Outreach plan

This is a prototype the CodeRefinery outreach and marketing plan.

Since most of us are not very good at marketing, this is actually a summary of the book The new rules of marketing and PR : how to use content marketing, podcasting, social media, AI, live video, and newsjacking to reach buyers directly (David Meerman Scott, 8th ed.) with descriptions of how it can apply to CodeRefinery. The book is available at my university’s O’Reilly Online Learning platform through our library for free. If you like what you read here, consider checking it out - the book was a very good inspiration for someone that needs to outreach better, but is not at all that kind of person and needs some inspiration for how to even think about it.

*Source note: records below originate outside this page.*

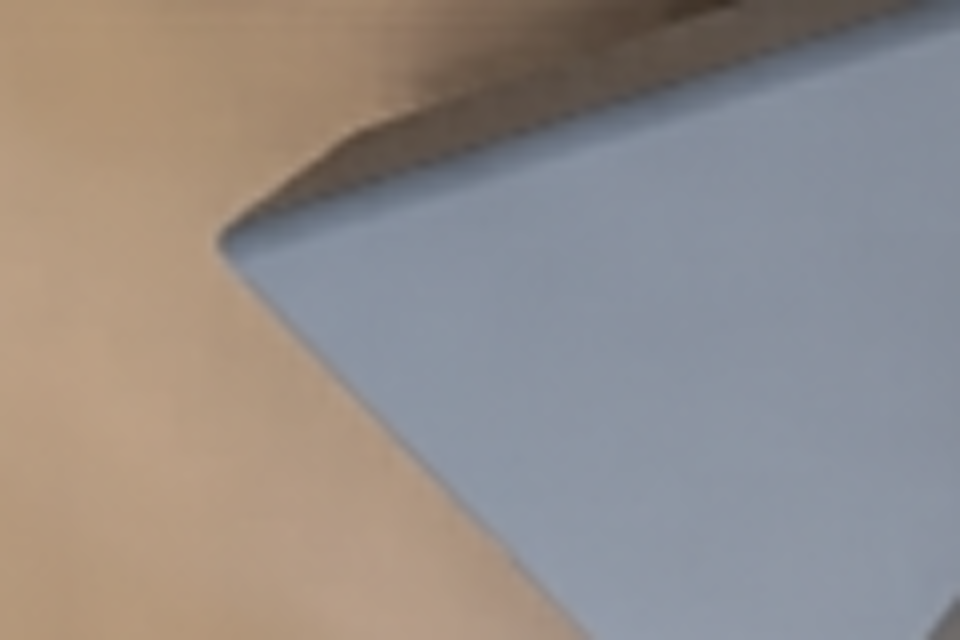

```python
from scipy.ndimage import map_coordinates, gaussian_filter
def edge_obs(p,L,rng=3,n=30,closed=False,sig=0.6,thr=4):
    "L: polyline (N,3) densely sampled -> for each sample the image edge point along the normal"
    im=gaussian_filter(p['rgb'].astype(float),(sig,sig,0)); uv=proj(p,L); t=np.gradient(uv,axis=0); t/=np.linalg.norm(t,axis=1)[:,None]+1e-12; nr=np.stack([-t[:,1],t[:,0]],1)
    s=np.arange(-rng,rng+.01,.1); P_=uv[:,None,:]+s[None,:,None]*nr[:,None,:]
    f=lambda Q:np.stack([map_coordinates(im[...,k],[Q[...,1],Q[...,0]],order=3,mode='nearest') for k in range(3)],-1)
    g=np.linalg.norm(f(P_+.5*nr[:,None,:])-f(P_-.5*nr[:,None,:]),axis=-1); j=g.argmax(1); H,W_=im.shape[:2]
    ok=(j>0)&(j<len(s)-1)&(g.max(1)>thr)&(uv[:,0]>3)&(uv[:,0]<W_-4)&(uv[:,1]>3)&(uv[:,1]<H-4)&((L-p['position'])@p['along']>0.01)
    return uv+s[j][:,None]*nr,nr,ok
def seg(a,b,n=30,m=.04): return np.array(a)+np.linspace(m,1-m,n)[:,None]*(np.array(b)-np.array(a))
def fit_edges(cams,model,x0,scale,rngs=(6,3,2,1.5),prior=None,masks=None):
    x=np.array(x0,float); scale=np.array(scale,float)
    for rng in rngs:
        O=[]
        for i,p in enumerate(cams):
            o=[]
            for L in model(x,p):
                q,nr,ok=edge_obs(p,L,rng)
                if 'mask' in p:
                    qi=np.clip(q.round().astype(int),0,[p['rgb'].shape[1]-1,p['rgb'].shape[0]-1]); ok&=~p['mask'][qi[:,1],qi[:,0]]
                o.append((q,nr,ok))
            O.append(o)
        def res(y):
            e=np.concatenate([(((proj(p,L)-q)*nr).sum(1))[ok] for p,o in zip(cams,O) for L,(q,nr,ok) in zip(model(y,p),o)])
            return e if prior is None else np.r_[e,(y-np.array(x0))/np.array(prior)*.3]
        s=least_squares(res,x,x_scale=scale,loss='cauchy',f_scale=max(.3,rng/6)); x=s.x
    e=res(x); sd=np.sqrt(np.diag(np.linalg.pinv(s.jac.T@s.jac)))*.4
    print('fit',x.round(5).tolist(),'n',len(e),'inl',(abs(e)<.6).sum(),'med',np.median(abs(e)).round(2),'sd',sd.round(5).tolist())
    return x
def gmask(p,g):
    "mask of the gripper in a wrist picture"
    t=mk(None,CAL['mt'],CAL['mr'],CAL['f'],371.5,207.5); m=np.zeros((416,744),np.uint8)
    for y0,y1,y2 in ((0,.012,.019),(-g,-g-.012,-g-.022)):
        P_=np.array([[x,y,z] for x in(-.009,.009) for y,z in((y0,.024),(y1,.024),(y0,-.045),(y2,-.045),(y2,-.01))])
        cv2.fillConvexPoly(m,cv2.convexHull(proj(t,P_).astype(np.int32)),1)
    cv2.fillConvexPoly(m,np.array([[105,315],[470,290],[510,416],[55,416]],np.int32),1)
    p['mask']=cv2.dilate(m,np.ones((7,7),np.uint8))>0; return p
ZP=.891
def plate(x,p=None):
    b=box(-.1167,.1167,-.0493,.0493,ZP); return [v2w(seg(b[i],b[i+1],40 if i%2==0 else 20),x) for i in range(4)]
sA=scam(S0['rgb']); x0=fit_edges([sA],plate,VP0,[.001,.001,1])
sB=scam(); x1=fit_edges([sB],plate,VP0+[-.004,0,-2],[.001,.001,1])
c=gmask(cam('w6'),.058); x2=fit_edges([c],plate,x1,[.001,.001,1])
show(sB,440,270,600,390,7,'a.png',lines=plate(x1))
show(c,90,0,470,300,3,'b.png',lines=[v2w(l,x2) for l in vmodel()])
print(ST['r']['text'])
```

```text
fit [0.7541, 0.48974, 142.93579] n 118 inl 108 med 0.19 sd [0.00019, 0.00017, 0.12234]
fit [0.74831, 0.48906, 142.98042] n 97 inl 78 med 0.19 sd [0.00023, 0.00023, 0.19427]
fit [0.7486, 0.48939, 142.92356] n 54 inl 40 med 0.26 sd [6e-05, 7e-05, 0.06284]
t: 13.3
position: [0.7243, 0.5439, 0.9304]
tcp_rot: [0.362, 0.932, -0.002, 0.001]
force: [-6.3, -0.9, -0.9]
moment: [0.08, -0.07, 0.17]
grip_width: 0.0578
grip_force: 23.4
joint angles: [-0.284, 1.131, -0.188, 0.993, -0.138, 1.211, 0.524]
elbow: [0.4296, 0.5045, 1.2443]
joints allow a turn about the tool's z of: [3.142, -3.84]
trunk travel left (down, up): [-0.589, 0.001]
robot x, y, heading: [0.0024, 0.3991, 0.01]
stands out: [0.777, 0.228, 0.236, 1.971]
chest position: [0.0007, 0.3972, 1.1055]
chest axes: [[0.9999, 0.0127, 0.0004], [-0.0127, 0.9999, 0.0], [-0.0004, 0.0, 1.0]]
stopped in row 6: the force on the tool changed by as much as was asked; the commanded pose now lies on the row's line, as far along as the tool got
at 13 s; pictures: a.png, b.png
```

Perhaps this summary is useful to others outside of CodeRefinery as well.

Currently, this page is one person’s description and their own interpretation9 as it applies to CodeRefinery. Over time, it should be adapted to represent a broader view, this paragraph updated, possibly the current content archived, and the new plan made into a new page.

Introduction

Many people need marketing and outreach: CodeRefinery isn’t trying to sell things, but we are trying to encourage people to make a choice to gain skills. It’s free, but it does have a cost: time. We think that it does save more time in the long run, but then again, how many businesses sell things that will save money in the long run?

We need to encourage people to make a specific choice, and we need to tell them why we think that is the best choice for them.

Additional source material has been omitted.